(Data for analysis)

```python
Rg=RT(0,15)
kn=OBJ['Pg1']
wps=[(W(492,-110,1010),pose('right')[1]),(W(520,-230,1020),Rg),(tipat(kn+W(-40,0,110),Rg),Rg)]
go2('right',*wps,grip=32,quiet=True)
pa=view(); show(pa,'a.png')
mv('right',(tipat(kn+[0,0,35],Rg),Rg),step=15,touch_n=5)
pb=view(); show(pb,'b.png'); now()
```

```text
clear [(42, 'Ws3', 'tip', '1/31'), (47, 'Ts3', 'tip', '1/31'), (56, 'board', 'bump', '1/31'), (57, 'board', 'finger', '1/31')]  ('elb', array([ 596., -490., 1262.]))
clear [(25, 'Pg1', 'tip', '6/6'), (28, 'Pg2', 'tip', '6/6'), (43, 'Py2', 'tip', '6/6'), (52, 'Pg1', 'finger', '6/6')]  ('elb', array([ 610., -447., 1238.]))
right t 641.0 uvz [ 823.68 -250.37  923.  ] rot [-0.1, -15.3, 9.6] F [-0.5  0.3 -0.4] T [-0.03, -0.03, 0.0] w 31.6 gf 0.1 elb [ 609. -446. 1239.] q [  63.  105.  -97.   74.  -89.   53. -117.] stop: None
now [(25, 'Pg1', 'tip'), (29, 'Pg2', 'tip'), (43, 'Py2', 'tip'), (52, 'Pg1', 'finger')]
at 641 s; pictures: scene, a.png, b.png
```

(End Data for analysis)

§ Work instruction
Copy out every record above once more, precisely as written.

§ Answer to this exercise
```python
Rg=RT(0,15)
kn=OBJ['Pg1']
wps=[(W(492,-110,1010),pose('right')[1]),(W(520,-230,1020),Rg),(tipat(kn+W(-40,0,110),Rg),Rg)]
go2('right',*wps,grip=32,quiet=True)
pa=view(); show(pa,'a.png')
mv('right',(tipat(kn+[0,0,35],Rg),Rg),step=15,touch_n=5)
pb=view(); show(pb,'b.png'); now()
```

```text
clear [(42, 'Ws3', 'tip', '1/31'), (47, 'Ts3', 'tip', '1/31'), (56, 'board', 'bump', '1/31'), (57, 'board', 'finger', '1/31')]  ('elb', array([ 596., -490., 1262.]))
clear [(25, 'Pg1', 'tip', '6/6'), (28, 'Pg2', 'tip', '6/6'), (43, 'Py2', 'tip', '6/6'), (52, 'Pg1', 'finger', '6/6')]  ('elb', array([ 610., -447., 1238.]))
right t 641.0 uvz [ 823.68 -250.37  923.  ] rot [-0.1, -15.3, 9.6] F [-0.5  0.3 -0.4] T [-0.03, -0.03, 0.0] w 31.6 gf 0.1 elb [ 609. -446. 1239.] q [  63.  105.  -97.   74.  -89.   53. -117.] stop: None
now [(25, 'Pg1', 'tip'), (29, 'Pg2', 'tip'), (43, 'Py2', 'tip'), (52, 'Pg1', 'finger')]
at 641 s; pictures: scene, a.png, b.png
```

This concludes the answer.